Ф. ван Тигем утверждал, что в эпопее «Начезы» Шатобриан воссоздал тип совершенной «дикой» красоты не без влияния  поэм Оссиана, которые французский писатель читал в оригинале [Тигем, с. 126]. В повести «Атала» Шатобриан «перенес» читателя, не знакомого с природой Миссисипи, в экзотический лесной край, но сравнил девушку-проводницу Шактаса с Антигоной, показывающей дорогу слепому Эдипу, и с Мальвиной, сопровождавшей Оссиана к шотландським скалам Moррен [Chateaubriand, с. 74].

Явлений эфемерных ламий ждут
 В другом просторе Оссиан с Мальвиной,
 Босые ноги по камням бредут
 К крутой горе темнеющей долиной.

Новаторский процесс «вчувствования» в иные культуры и «вживания» в образы предшествующих эпохе проходил через овладение мифопоэтическим словом и «чудесным идеалом», через переосмысление мимесиса и диегесиса с помощью оссианических знаковых образов и состояния «воспарения»  – полета мысли, туманов, облаков, теней, грез как факта романтической мифологизации поэзии, литературного и культурного содержаний.

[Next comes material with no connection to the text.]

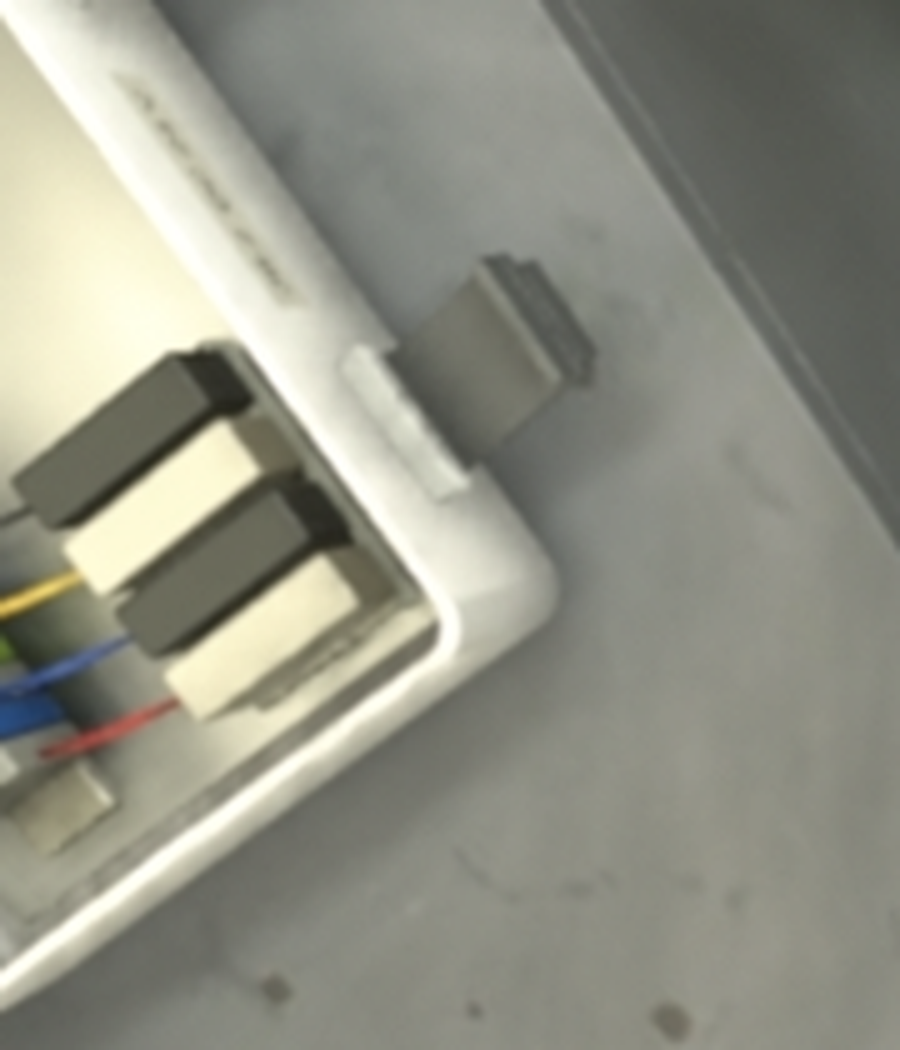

Оссианические аллюзии вносят некую эфемерность в яркую, необычную, но вполне «земную» щатобриановскую картину тропического леса, выполняя функцию «воздушных стихий», воздействующих на чувства и воображение читателя, способного «дорисовать» отсутствовавшие в тексте детали.

У Нодье в «Смарре» оссианизмом проникнуты образы мифических дев и картина края колдуний, ночной Фессалии (область в Греции). Ранний Нодье предпочитал этот стиль, в котором наблюдаем

Смешение эпох, смешение натур,
…Фрагменты сновидений и чужих культур...

Нодье отдает дань времени, вводя в мотив сна оссиановские музыкальные интонации, имевшие во французской лирической литературе тех лет значение необходимых стилистических характеристик ночи и ночных видений, тревожных диссонансов и контрастов «эха бесконечной идеи», плача и завывания ветра, голосов, идущих из глубины души. В 1811 г. профессор риторики Амар, колеблясь между осуждением и благосклонностью, отметил в тексте метра французского романтизма «смесь всех стилей» – от Гомера, Библии и отцов Церкви, от Виргилия, Т. Тассо и Д. Мильтона до современных авторов. «Смесь всех стилей», по сути обозначала, говоря языком современного литературоведения, технику интертекстуальности.